Incoming ATO audits tipped to focus on JobKeeper, employer obligations

JobKeeper audits are expected to go on for two years, while the ATO’s scrutiny of employer obligations is set to continue over the next 12 months, says one audit insurance provider.

Accountancy Insurance director Roman Kaczynski noted that while ATO audit activity is significantly down on previous years due to COVID-19, JobKeeper reviews have continued to feature over the last few months as the Tax Office looks to weed out fraudulent arrangements.

“A lot of them are just the Tax Office looking for validation — give us employee details, give us copies of bank statements to show you’ve got revenue coming in and there are records of payslips going out, employee nomination forms for JobKeeper, show us the employment declaration forms to prove that you’ve actually signed this person up, and contracts of employments,” Mr Kaczynski told Accountants Daily.

“Some applications don’t match records the ATO has had in the past, and we see, for example, the data for employees don’t match previous BASs and previous STP records.

“These include when BASs have had no wages on them and no sales on them and they have now been changed to include some wage and some sales — those are odd ones, but we’ve seen them a couple of times.”

Such JobKeeper reviews have seen the ATO place 24,000 businesses in “suppression” — Tax Office lingo for when applications have been held up until further eligibility proof is provided by the applicant.

For JobKeeper reviews that have been initiated after payments have been made, the ATO has since declared they will not seek to claw back payments where an honest eligibility mistake has been made.

Mr Kaczynski anticipates such JobKeeper audits to feature strongly once the $101.3 billion program comes to an end in March 2021, and believes accountants should err on the side of caution when handling applications for clients.

“For employer obligations and JobKeeper issues, because the ATO is so data-rich, there is a sense of warning or stating the obvious that it doesn’t pay to try and engineer a position. My advice is that it’s just not worth it,” he said. 

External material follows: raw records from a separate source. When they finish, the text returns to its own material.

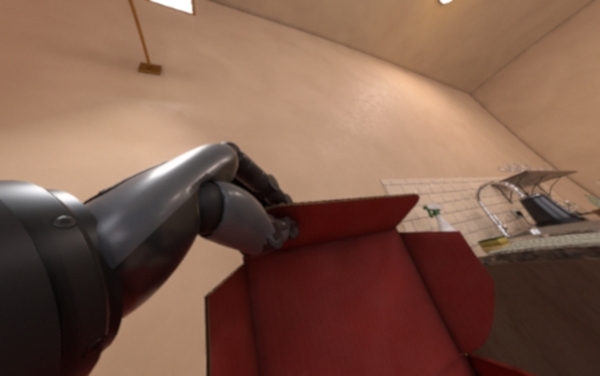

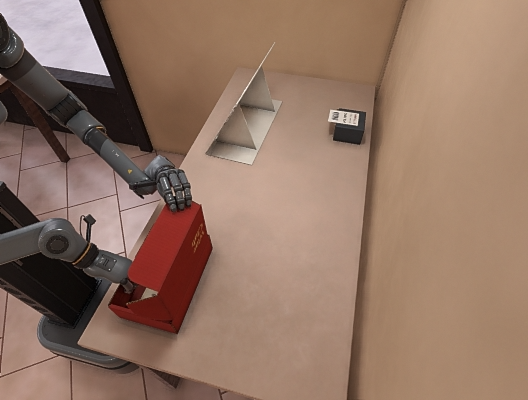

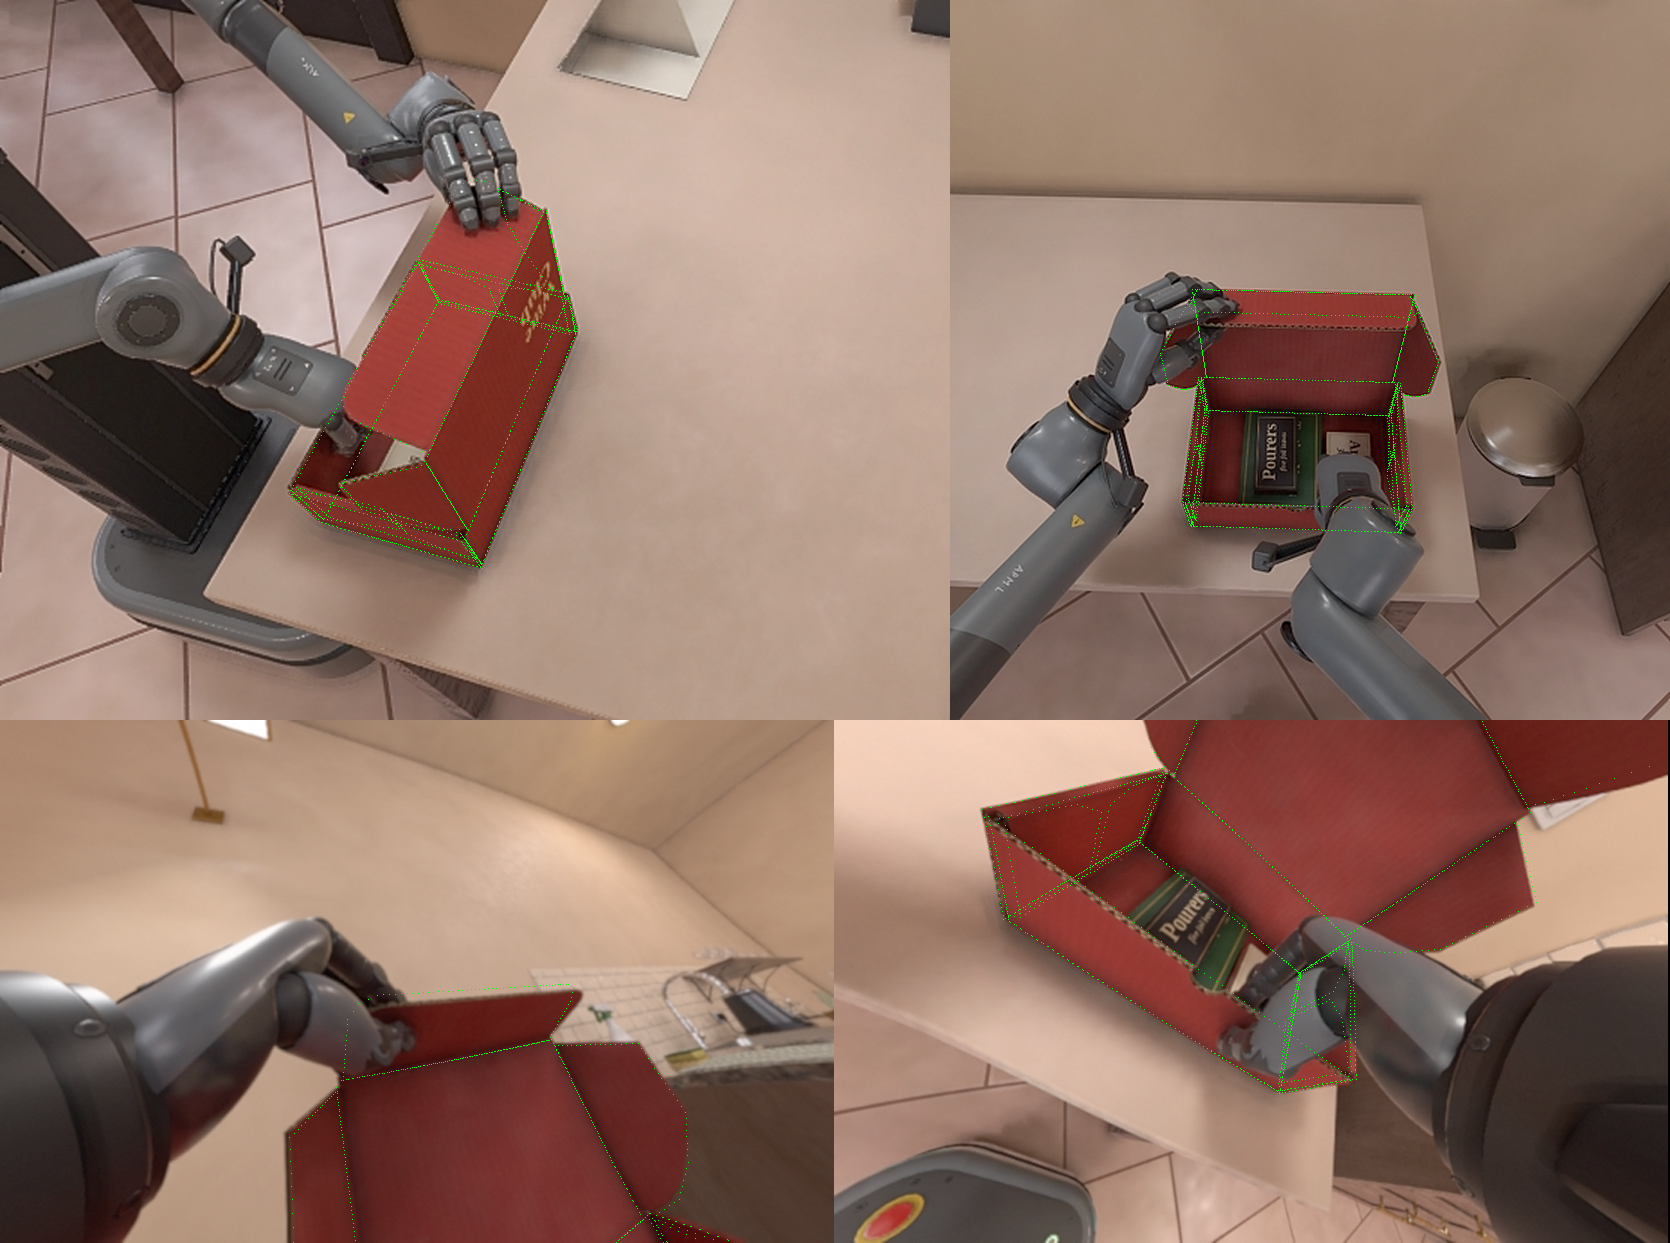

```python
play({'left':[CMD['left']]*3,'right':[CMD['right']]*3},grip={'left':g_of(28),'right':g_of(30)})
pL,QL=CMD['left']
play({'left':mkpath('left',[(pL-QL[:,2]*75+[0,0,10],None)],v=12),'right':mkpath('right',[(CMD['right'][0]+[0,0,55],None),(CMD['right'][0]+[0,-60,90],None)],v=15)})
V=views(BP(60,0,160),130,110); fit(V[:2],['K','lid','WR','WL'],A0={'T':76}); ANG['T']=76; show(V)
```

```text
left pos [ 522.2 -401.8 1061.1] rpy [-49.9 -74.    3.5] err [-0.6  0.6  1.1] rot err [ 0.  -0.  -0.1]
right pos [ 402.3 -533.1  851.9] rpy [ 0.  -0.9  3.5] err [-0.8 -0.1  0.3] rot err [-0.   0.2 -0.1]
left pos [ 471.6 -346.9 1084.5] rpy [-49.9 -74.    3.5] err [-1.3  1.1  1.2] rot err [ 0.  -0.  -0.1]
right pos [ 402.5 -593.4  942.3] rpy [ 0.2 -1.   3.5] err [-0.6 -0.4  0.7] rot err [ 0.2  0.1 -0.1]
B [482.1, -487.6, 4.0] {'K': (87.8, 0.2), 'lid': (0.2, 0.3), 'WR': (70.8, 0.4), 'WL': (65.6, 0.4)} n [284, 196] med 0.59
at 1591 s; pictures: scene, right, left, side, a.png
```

“Even the JobKeeper questionnaire that the ATO requires to be filled in, they are looking for attribution — you have to nominate who is the person in the organisation that made the final decision as to whether you should apply for JobKeeper, and then they also ask if you’ve got advice from an external party, can you please name who that person was. So, they are looking to capture some data to maybe utilise if things aren’t straight up and down.”

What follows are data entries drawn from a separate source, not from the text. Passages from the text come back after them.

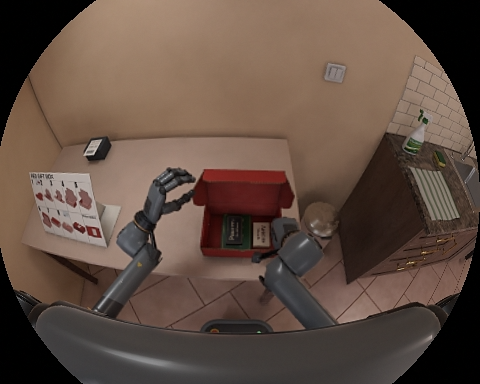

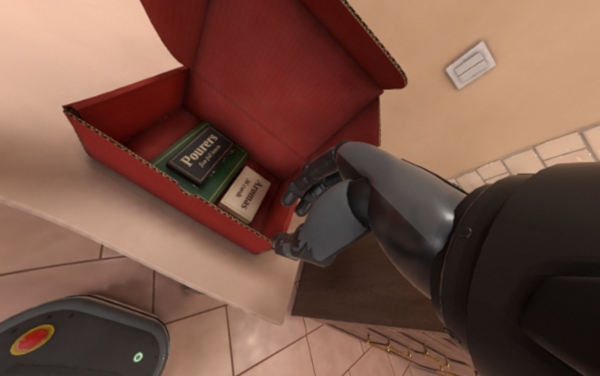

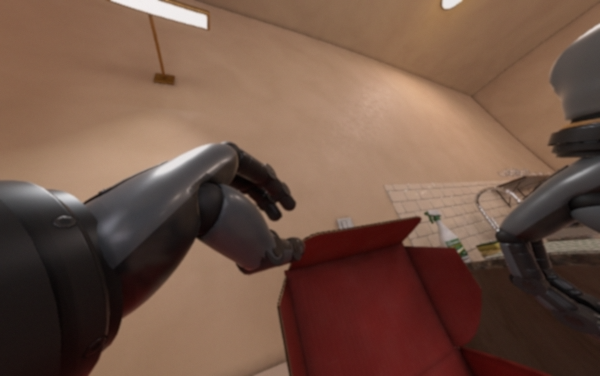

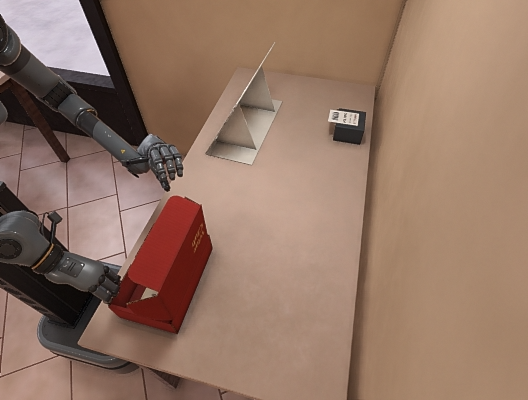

Biggest audit type for 2020–21

For the year ahead, Mr Kaczynski also believes accountants should be on the lookout for employer obligation audits and reviews, with such audits accounting for one in five Accountancy Insurance claims in the last financial year.

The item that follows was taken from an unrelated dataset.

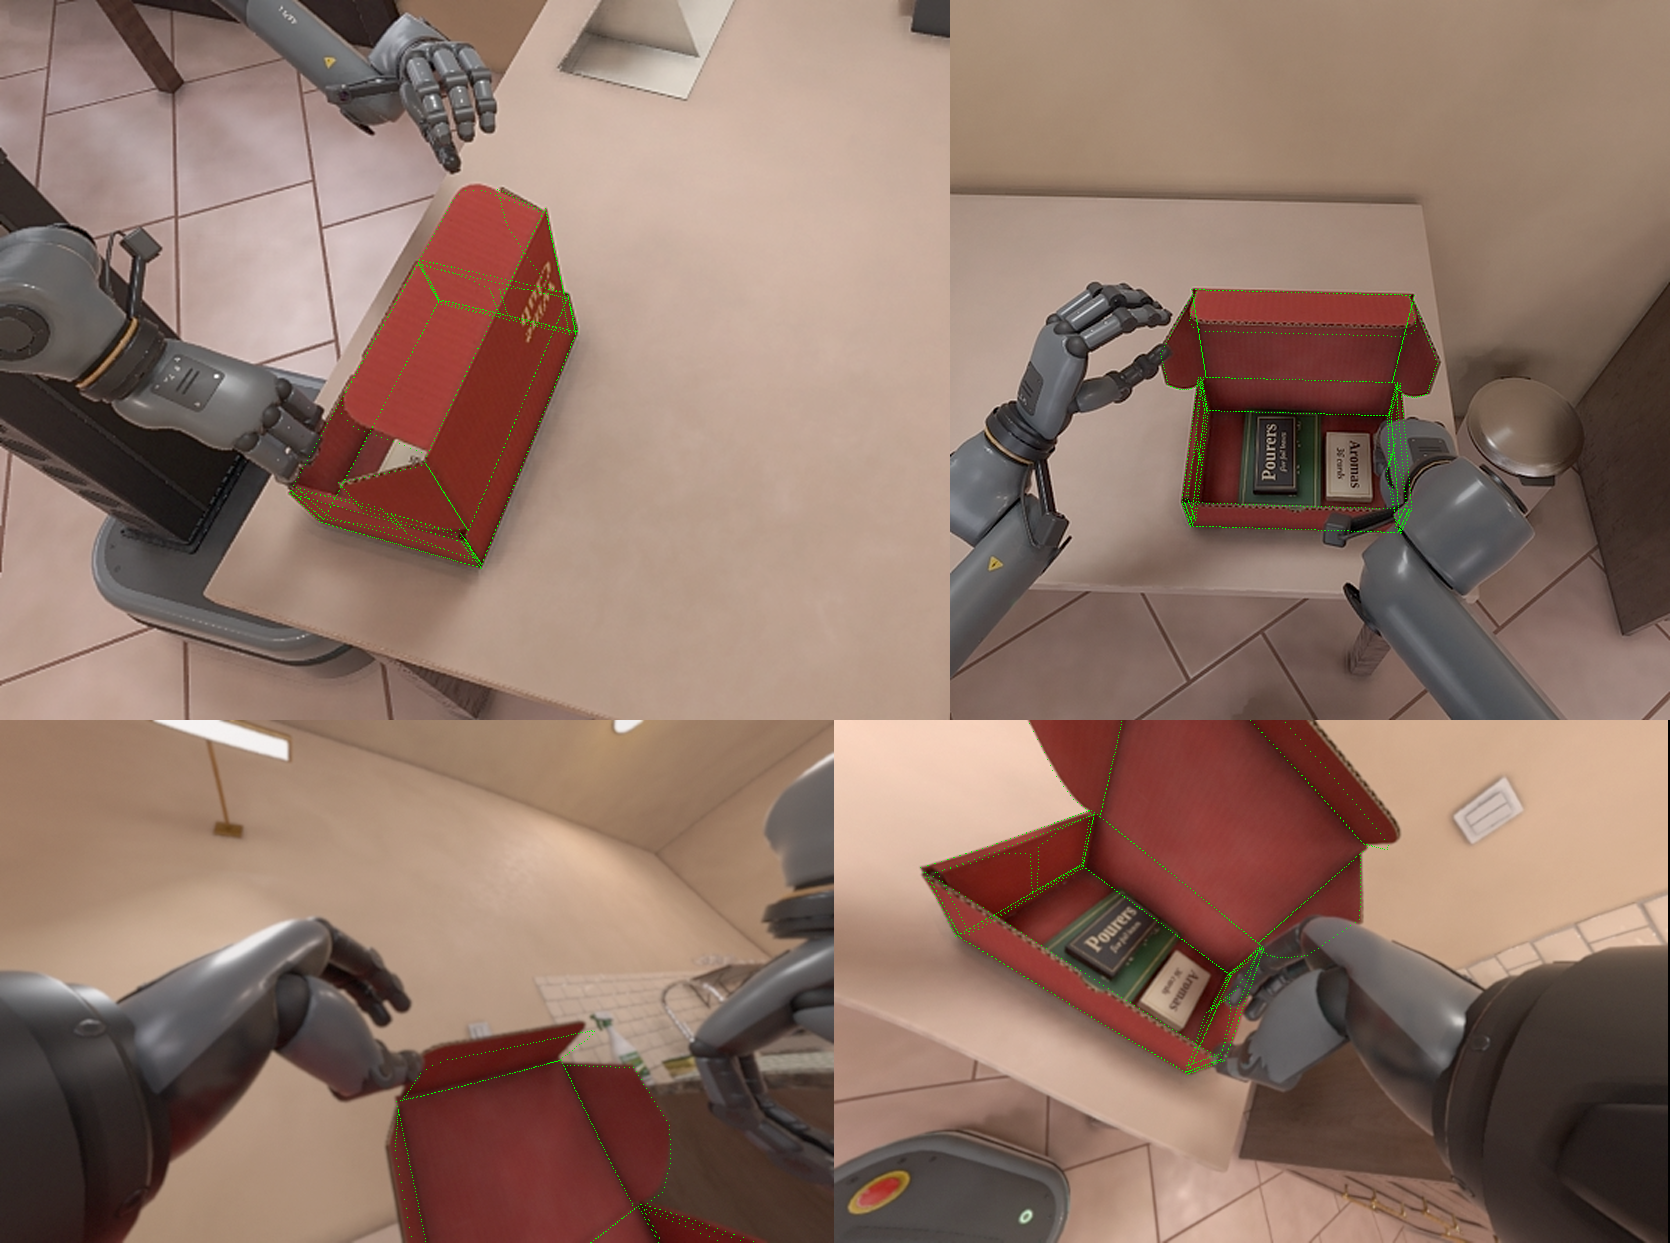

“The biggest thing we’ve seen pre-COVID and for the last couple of years has been the employer obligation audits of PAYG, super and FBT,” Mr Kaczynski said.

“They were the biggest audit type for both this year and last and that never used to be. If you go back to previous years, the pre and post-assessment of BASs were the most common category and that’s been dethroned by employer obligations, and we think that’s come as a result of Single Touch Payroll being introduced.

“They have live data now and when you put SuperStream into the mix as well, suddenly the ATO has all the information at their fingertips so they can see what super should have been paid and they can see what was paid.

“In the past, they used to rely on disgruntled employees nominating their previous or current employers for audits, now they don’t need that at all.”